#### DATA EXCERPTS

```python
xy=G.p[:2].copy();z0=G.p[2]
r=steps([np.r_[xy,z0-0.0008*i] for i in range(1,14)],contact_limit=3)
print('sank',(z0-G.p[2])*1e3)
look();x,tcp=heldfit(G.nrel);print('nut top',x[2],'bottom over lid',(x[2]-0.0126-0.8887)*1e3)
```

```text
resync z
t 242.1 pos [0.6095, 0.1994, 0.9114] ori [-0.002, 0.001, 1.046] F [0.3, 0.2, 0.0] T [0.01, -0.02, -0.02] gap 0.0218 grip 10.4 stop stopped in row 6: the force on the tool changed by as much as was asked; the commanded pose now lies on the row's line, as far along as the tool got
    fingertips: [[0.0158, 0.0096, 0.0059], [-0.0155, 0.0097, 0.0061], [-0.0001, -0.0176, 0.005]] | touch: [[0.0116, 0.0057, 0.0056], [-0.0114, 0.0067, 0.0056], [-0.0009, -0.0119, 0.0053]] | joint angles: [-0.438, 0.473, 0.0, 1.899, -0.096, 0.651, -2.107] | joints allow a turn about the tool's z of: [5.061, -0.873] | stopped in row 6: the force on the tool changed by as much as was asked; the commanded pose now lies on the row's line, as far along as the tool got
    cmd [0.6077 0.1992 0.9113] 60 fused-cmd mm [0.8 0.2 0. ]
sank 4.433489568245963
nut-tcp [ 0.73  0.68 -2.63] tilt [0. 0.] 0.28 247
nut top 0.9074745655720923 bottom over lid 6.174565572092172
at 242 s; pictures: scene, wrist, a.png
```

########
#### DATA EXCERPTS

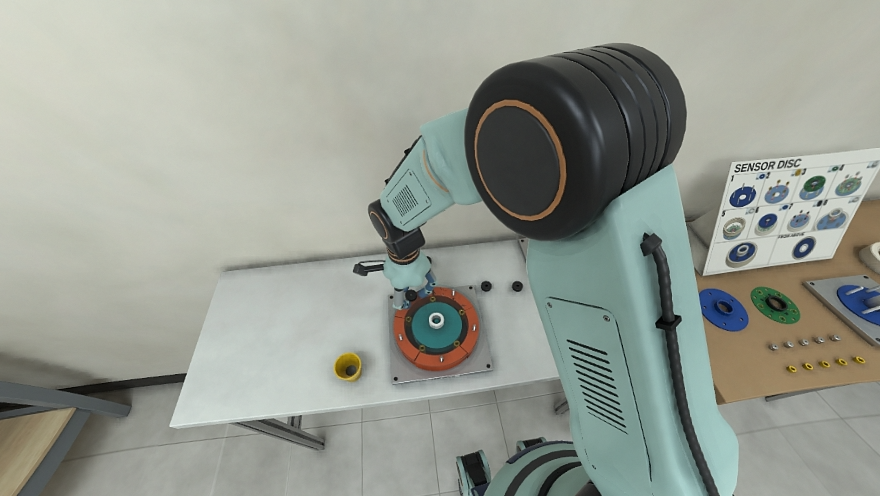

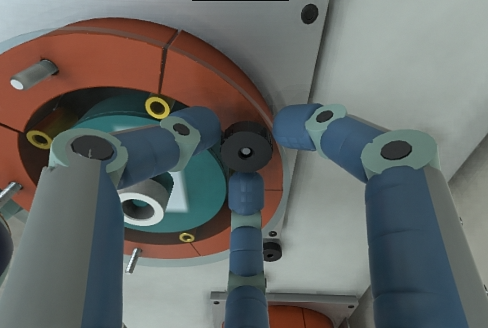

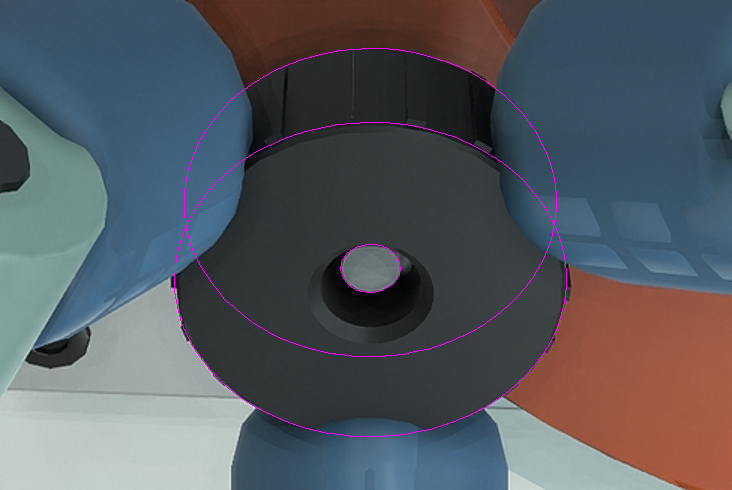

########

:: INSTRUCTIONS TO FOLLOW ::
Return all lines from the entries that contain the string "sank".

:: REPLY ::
print('sank',(z0-G.p[2])*1e3)
sank 4.433489568245963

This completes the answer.